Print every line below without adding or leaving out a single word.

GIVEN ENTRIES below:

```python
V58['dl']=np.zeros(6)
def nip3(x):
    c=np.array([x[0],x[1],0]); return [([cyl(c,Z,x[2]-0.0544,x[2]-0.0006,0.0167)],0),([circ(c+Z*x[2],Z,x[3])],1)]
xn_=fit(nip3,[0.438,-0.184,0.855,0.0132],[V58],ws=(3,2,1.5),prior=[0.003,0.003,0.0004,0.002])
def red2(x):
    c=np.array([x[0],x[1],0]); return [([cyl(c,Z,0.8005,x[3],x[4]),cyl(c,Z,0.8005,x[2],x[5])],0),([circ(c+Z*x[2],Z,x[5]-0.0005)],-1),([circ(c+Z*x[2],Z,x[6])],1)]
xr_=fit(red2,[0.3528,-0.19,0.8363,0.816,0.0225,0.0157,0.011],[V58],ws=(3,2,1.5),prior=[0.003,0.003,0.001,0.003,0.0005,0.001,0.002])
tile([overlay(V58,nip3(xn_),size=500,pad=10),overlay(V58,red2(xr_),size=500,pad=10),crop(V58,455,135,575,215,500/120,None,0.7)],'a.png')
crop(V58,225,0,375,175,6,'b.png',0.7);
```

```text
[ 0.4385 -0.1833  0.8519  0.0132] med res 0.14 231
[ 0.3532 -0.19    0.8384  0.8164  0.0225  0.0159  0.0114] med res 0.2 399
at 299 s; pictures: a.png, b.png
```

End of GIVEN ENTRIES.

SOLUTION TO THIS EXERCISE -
```python
V58['dl']=np.zeros(6)
def nip3(x):
    c=np.array([x[0],x[1],0]); return [([cyl(c,Z,x[2]-0.0544,x[2]-0.0006,0.0167)],0),([circ(c+Z*x[2],Z,x[3])],1)]
xn_=fit(nip3,[0.438,-0.184,0.855,0.0132],[V58],ws=(3,2,1.5),prior=[0.003,0.003,0.0004,0.002])
def red2(x):
    c=np.array([x[0],x[1],0]); return [([cyl(c,Z,0.8005,x[3],x[4]),cyl(c,Z,0.8005,x[2],x[5])],0),([circ(c+Z*x[2],Z,x[5]-0.0005)],-1),([circ(c+Z*x[2],Z,x[6])],1)]
xr_=fit(red2,[0.3528,-0.19,0.8363,0.816,0.0225,0.0157,0.011],[V58],ws=(3,2,1.5),prior=[0.003,0.003,0.001,0.003,0.0005,0.001,0.002])
tile([overlay(V58,nip3(xn_),size=500,pad=10),overlay(V58,red2(xr_),size=500,pad=10),crop(V58,455,135,575,215,500/120,None,0.7)],'a.png')
crop(V58,225,0,375,175,6,'b.png',0.7);
```

```text
[ 0.4385 -0.1833  0.8519  0.0132] med res 0.14 231
[ 0.3532 -0.19    0.8384  0.8164  0.0225  0.0159  0.0114] med res 0.2 399
at 299 s; pictures: a.png, b.png
```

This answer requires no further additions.